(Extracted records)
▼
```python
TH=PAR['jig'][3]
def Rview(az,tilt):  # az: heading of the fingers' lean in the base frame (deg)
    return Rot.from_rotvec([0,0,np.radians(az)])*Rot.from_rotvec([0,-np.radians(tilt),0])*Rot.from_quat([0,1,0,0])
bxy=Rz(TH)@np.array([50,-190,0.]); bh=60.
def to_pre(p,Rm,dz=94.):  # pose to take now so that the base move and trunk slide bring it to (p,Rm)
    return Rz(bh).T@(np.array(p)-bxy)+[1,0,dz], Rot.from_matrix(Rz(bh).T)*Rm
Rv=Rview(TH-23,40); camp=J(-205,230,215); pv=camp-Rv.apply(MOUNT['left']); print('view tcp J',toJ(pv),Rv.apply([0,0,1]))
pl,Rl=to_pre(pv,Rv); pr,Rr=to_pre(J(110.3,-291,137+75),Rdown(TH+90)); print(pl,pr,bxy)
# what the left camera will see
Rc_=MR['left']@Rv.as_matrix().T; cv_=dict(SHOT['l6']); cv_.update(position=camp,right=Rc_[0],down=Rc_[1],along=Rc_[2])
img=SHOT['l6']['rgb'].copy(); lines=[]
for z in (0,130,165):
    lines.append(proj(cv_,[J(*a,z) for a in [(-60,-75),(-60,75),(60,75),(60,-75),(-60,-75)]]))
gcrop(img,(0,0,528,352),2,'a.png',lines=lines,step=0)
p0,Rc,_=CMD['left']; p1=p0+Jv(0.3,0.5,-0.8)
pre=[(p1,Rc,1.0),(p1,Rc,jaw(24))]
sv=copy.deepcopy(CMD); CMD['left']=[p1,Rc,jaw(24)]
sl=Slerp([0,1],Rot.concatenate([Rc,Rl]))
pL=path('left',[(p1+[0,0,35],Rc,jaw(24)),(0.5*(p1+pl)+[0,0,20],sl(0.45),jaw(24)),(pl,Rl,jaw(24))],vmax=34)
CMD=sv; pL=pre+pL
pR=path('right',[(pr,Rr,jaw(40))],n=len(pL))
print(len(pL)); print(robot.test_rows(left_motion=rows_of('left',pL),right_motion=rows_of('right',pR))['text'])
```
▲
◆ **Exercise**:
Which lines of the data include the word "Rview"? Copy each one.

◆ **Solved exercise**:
def Rview(az,tilt):  # az: heading of the fingers' lean in the base frame (deg)
Rv=Rview(TH-23,40); camp=J(-205,230,215); pv=camp-Rv.apply(MOUNT['left']); print('view tcp J',toJ(pv),Rv.apply([0,0,1]))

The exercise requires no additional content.